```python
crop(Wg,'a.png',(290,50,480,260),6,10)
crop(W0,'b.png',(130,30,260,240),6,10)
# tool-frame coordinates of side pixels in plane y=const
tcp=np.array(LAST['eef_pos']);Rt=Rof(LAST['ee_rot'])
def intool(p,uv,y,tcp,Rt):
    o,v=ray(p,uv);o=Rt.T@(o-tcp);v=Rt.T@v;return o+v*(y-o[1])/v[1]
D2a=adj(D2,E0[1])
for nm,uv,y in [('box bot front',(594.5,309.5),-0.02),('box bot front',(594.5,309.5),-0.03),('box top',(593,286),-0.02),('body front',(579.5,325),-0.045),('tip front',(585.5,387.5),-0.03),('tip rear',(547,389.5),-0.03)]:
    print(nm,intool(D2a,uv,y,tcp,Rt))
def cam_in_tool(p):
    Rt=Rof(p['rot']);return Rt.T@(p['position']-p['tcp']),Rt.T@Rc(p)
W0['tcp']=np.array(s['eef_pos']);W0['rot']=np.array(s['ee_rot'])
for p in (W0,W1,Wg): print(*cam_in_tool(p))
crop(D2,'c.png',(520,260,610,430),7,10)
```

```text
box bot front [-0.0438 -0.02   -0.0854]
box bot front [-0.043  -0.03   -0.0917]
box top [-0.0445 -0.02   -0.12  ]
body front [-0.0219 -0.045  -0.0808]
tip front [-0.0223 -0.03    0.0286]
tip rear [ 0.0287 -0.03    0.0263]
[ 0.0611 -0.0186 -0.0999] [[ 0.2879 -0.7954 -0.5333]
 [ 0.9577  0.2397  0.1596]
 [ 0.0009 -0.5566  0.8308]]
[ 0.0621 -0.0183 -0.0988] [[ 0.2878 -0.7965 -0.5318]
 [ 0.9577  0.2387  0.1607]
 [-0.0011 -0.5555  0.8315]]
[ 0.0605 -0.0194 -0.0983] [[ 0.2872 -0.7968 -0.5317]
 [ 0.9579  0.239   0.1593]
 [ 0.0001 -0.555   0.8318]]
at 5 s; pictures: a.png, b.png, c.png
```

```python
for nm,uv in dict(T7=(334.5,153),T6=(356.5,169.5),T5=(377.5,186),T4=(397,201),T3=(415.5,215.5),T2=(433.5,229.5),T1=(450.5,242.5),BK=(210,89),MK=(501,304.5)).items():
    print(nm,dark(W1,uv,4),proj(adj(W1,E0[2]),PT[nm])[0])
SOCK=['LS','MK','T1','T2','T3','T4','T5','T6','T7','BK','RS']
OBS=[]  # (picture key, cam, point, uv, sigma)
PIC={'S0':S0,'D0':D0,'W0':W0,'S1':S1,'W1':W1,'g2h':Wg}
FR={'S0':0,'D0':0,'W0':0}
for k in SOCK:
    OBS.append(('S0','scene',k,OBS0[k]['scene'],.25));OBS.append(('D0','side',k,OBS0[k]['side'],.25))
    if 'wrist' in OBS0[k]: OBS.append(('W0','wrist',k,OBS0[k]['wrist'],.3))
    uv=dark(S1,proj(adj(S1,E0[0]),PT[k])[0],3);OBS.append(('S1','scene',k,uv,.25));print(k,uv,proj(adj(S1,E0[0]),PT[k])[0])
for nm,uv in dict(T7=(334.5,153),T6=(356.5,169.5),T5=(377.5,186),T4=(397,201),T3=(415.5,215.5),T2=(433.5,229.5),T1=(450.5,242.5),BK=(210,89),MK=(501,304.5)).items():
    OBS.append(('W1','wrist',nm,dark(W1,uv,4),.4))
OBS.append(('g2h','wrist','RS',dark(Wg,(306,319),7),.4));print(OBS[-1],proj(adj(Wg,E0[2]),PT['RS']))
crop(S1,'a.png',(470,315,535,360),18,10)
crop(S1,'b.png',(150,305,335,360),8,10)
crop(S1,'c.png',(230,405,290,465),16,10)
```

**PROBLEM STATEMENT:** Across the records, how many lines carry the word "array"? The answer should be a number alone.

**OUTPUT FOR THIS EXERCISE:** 2